Lactalis est le premier groupe laitier au monde, avec 17 milliards de chiffre d’affaire, 75 000 salariés et 230 usines répartis dans 43 pays différents.
Après 10 années à produire du lait pour ce groupe,j’ai réalisé à quel point il s’agit d’une organisation sans aucune vision à long terme.
Nous avons signé un contrat le 24 novembre 2009, qui m’engageait à leur livrer du lait bio jusqu’au 31 mars 2017, il est temps pour moi de ne plus participer à la fortune de Besnier. Il est temps pour moi de m’affranchir du lactalisme.
Le lactalisme est un système qui concentre le pouvoir autour d’un chef invisible, à la tête d’un groupe industriel qui a pour seule valeur la chrématistique, c’est à dire dont la seule finalité est la monnaie, pour elle-même.
Le groupe considère le dialogue social avec les éleveurs comme une relation verticale et brutale, où les paysans sont considérés comme des sous-employés, producteurs de matière première. Lactalis, c’est l’histoire d’une réussite industrielle qui a dérivé en monstre froid asphyxiant l’agriculture en imposant des prix indignes aux productrices et producteurs laitiers. Les porte-voix du groupe évoquent « la réalité des marchés » pour justifier les prix du lait dramatiquement bas.. Mais quelle est la réalité ?
Emmanuel Besnier est devenu cette année la 8ème fortune de France. De 4 milliards en 2013, son porte-monnaie est passé à 11 milliards en 2017. Pendant ces quatre années, combien d’agriculteurs ont abandonné, exténués, endettés, voire suicidés?
Quel sens Besnier trouve dans cette attitude ? Quel sens trouve-t-il à vivre ainsi reclus dans un palais d’or au milieu d’un champ d’ossements ?
Comme un ténia qui enfle aux dépens de son hôte, Lactalis grossit en tuant les fermes. Mais Lacatlis est incapable de survivre sans nous. Sans éleveurs, sans vaches, sans lait, Lactalis est condamné. Tandis que nous pouvons très bien se passer de ce groupe; de nombreux outils de transformation existent déjà et ne demandent qu’à se développer.
L’agriculture vivra, l’élevage laitier autonome vivra, mais Lactalis paiera. Lactalis paiera devant les tribunaux des paysans, les morts et les vivants.

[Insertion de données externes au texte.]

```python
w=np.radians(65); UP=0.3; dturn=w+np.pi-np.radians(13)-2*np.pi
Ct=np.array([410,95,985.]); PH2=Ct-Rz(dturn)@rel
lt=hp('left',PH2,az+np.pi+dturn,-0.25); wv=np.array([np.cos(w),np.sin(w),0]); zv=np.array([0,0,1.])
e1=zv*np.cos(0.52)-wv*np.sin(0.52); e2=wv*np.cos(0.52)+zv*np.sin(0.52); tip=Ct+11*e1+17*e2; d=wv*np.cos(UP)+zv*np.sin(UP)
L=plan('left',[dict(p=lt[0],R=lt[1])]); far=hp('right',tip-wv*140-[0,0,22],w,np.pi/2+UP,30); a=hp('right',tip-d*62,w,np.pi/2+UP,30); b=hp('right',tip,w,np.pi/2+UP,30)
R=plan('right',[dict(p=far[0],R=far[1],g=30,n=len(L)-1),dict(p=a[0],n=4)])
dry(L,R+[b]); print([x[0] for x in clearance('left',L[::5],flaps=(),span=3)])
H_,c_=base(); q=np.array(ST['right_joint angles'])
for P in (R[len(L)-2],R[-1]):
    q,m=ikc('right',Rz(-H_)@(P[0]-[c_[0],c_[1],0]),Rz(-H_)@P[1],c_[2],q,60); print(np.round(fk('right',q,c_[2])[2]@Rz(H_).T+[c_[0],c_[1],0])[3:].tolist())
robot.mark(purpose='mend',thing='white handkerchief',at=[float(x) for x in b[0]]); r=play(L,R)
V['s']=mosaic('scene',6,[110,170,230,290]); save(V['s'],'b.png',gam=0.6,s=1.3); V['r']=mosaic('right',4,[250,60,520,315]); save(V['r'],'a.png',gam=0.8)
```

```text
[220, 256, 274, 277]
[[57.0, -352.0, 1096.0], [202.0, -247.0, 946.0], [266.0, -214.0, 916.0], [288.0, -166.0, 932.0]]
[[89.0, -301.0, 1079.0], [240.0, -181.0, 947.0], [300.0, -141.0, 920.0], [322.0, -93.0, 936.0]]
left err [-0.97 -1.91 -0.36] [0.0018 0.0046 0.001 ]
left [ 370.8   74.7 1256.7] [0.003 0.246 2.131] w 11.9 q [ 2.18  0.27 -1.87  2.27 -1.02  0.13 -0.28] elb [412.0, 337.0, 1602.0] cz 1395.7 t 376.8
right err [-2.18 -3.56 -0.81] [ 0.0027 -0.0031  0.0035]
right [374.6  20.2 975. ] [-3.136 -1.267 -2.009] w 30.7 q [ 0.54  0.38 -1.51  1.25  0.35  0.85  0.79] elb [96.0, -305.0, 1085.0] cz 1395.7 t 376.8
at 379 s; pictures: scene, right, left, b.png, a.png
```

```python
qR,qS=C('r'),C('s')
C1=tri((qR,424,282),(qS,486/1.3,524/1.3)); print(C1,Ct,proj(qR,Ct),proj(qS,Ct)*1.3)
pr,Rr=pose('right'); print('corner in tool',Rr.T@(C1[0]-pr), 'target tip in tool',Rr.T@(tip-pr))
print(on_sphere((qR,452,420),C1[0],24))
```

Si je quitte Lactalis, c’est aussi parce que j’ai rencontré une alternative pleine de sens pour vendre mon lait bio. Depuis le 1er avril 2017, le lait de la Chènevétrie est collecté par Biolait.
Biolait est un groupement d’éleveurs laitiers qui se sont organisés pour collecter eux-même le lait et trouver des partenaires pour le vendre. Ils ont démarré à 6 en 1994. Aujourd’hui, avec 1000 fermes, Biolait est le premier collecteur de lait bio en France.
Un groupement dont une des priorités est la démocratie et la transparence. Pour la première fois, le 30 et 31 mars, j’ai participé à l’assemblée générale. C’était épatant : imaginez 650 éleveurs réunis dans une même salle, à débattre de leur projet politique commun et de leurs stratégies. Ça applaudit, ça proteste, ça fuse, ça débat, mais toujours de manière respectueuse et fructueuse.
Entre chaque plénière, ce fut un tourbillon de rencontres et une vraie richesse d’échanger sur tout [ chien de troupeau, pâturage, chicorée, race à viande, vente directe, transfo, politique agricole, vêlage groupés, monotraite, la vie…] avec tous [des vosgiens, des finistériens, des gars du nord, des alsaciens, des aveyronnais, des productrices des monts du lyonnais, des normands, et avec mes voisins vergelais.]